At five in the morning, you can finally admit that the night is a wash and you are not going to get to sleep, and you can get out of bed.

At five in the morning, you can take a shower. You can take a very long, very hot shower, such as you never have time for on a “normal” day. Whatever normal might be. If you are me, and it is this particular day, you can use the towel your middle daughter used after her shower yesterday, because all your laundry is on the kitchen floor, where it was thrown to soak up the water when the your DH busted a fitting installing your new faucet yesterday evening.

At five in the morning, you can finally shave your legs, for the first time in can’t remember when. If you are me, you will have to use your husband’s fine smelling fusion shave gel, because one of your daughters killed the girly stuff and did not put a new one in the shower. Thus people will find you vaguely odd smelling as you go about what will surely be a very long day.

At five in the morning, you can decide that what’s sauce for one goose is fitting sauce for another and also not put new girly shave gel in the shower, even though there are two brand spanking new cans of it in the cabinet. You can chuckle to yourself over this for quite awhile.

At five in the morning, you can start the coffeepot, and put the towel you just used in the washing machine.
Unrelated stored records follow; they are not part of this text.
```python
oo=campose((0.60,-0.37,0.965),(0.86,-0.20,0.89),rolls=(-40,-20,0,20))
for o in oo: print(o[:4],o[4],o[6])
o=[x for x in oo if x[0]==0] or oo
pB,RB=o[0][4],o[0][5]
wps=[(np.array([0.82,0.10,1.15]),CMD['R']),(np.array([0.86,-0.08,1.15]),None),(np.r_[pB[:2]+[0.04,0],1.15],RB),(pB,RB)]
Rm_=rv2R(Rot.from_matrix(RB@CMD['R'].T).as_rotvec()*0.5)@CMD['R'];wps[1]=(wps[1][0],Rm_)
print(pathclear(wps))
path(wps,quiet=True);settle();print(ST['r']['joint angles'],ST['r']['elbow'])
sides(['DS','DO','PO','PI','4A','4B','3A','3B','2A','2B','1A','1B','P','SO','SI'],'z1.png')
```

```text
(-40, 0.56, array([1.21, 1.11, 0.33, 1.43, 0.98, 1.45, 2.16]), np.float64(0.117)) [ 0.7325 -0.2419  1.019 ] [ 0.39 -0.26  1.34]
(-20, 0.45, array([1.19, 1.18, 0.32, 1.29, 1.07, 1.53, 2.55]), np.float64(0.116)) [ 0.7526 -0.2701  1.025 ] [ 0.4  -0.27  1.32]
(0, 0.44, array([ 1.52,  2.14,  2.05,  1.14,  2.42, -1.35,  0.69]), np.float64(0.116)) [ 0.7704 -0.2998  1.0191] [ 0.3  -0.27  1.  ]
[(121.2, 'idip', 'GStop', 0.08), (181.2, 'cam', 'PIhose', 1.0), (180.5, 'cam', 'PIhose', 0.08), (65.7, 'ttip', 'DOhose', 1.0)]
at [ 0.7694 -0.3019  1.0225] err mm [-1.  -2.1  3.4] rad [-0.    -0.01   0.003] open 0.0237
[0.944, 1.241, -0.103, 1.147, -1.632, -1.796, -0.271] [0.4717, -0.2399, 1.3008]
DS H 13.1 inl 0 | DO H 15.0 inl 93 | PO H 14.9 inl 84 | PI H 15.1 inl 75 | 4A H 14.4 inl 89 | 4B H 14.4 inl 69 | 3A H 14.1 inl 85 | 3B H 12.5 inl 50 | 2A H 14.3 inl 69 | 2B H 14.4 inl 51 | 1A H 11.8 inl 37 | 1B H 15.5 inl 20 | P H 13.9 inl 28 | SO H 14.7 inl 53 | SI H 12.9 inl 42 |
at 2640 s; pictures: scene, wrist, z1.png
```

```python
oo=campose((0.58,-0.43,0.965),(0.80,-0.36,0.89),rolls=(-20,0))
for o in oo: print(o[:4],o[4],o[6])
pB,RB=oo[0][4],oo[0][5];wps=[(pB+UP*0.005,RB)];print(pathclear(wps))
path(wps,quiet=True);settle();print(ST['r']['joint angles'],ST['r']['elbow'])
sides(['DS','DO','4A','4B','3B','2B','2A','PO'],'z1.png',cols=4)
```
You can also go through that aforementioned kitchen pulling other towels out of the sodden mass and put them in the washer as well.

At five in the morning, you can decide not to start that washer, because for the nonce, you are blissfully alone, and you really want to treasure it for just a little while.

At five in the morning, you can write an entire blog post, just as it came into your head, without a single interruption, and then you can go get that marvelous first cup of coffee, and plan your day while you drink it.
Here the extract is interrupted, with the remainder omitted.